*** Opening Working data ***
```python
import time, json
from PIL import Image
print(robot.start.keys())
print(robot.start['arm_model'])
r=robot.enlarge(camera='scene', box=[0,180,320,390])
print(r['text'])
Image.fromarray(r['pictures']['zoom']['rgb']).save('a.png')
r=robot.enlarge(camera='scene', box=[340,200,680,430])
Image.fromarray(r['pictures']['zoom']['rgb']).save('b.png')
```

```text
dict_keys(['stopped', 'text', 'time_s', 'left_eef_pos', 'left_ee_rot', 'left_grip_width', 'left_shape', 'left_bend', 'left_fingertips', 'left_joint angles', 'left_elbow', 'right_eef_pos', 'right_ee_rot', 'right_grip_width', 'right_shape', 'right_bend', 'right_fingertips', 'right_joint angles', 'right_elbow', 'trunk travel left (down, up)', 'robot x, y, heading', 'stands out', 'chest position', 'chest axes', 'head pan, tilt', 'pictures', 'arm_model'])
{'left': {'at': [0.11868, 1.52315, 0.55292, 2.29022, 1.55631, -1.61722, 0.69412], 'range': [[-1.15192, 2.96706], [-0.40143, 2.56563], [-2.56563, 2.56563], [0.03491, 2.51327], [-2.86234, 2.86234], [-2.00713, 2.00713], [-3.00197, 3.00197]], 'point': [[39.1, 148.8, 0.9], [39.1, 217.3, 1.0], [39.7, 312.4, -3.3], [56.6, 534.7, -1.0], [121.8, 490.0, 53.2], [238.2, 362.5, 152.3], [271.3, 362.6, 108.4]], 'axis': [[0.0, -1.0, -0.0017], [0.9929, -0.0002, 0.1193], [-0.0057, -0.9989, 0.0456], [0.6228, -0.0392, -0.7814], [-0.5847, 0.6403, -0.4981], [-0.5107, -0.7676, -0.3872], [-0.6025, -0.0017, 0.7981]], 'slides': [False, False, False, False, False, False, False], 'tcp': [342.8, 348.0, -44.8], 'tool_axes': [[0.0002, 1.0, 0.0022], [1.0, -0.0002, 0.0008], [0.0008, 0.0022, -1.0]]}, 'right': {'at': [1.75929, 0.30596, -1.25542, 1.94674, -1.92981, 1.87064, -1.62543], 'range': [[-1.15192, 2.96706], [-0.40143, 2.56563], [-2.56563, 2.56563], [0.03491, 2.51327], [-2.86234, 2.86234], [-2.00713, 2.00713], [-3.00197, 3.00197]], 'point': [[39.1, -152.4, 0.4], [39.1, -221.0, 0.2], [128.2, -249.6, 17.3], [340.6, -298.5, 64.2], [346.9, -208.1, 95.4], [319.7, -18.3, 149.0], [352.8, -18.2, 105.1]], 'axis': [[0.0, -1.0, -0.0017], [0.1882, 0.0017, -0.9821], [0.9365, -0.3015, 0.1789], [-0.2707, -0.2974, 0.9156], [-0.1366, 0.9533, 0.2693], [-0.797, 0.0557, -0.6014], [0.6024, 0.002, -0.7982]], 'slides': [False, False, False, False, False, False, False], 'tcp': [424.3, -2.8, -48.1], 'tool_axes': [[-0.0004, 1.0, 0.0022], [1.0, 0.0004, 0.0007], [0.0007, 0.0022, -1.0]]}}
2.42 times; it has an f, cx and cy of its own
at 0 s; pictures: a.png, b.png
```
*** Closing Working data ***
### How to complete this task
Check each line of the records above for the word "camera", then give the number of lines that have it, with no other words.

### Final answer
2